The Alutiiq Museum is fortunate to have a community of people that contribute much time and labor to our efforts. Volunteers set up for events, clean facilities, identify historic photographs, wash stone tools, and work with archaeologists. To show our gratitude, we recognize one outstanding contribution with our annual Volunteer of the Year award. For 2014, we’ve picked Brigid and Harry Dodge.

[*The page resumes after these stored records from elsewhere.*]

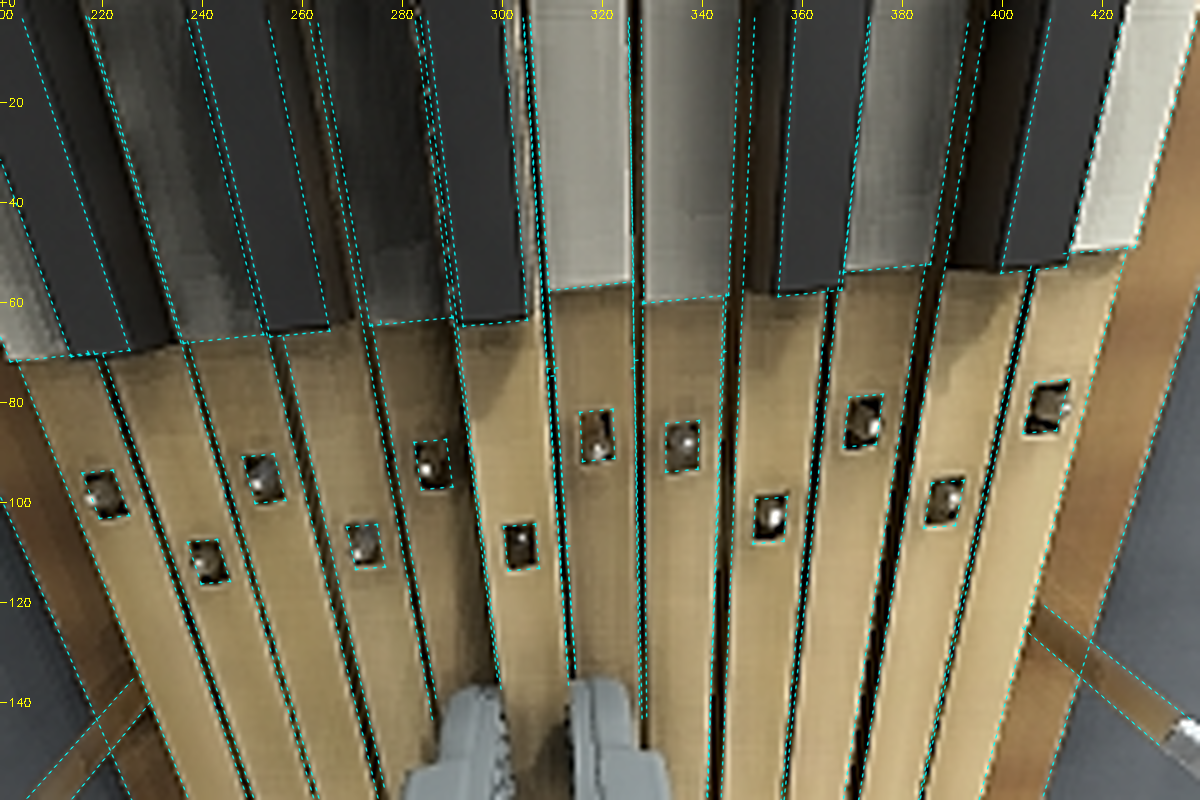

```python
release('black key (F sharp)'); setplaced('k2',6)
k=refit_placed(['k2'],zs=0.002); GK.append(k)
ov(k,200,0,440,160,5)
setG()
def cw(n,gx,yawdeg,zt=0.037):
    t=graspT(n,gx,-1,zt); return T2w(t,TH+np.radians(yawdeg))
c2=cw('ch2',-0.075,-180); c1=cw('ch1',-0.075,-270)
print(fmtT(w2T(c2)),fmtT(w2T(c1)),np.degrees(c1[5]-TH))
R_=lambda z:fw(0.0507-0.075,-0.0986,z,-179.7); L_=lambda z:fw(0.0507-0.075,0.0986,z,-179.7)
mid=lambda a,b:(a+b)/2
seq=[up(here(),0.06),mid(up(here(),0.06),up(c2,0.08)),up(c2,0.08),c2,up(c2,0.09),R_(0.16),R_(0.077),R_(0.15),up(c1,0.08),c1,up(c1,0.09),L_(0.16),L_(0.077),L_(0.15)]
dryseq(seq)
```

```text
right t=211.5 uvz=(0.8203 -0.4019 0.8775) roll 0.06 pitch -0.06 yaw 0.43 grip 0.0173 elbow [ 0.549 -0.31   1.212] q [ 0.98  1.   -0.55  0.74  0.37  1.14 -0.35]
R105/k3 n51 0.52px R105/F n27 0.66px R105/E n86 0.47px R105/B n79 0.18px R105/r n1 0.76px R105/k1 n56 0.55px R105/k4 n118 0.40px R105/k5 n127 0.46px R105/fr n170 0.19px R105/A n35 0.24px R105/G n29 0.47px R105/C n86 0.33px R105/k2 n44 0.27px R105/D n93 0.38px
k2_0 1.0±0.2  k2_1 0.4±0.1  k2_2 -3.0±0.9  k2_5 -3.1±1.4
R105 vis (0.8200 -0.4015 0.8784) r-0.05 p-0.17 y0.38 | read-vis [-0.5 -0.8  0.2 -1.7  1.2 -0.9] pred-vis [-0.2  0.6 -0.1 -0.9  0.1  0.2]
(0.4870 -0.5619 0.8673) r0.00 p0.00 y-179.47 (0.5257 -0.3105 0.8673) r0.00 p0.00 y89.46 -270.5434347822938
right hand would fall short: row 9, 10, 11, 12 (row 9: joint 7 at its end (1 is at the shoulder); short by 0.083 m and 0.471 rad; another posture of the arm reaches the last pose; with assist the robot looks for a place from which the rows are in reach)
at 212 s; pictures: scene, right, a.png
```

Brigid, a retired teacher, and Harry, a retired biologist, own Kodiak Treks. This wilderness lodge sits on Aleut Island, in Uyak Bay. Here, the Dodges volunteer from afar, helping the museum by monitoring the condition of ancient settlements near their home. Uyak Bay lies far from Kodiak’s modern population center, but it was once densely settled. The protected, resource rich waters of the bay provided shelter and food for Alutiiq families. Numerous village sites record their activities.
For seven years, the Dodges have visited a sample of these sites and reported their observations to Alutiiq Museum archaeologist Patrick Saltonstall. Saltonstall runs our Site Stewardship program, an effort that unites museum archaeologists, the US Fish and Wildlife Service, Kodiak landowners, and community volunteers, to complete non-invasive documentation of ancestral Alutiiq sites. Volunteers record the character of each site, noting erosion, animal damage, and human impacts, and then share the information with Saltonstall. Their observations help land managers preserve sites and the history they hold.
In 2014, the Dodges continued to monitor sites near their rural home, but they also helped Saltonstall tour the bay. With the aid of their skiff, they spent five days ferrying him around Uyak’s shores, volunteering their time to check known sites and look for new deposits. With the Dodge’s patient assistance, Saltonstall was able to visit areas that hadn’t been reviewed by an archaeologist in thirty years and to study about fifty sites. We thank them most sincerely.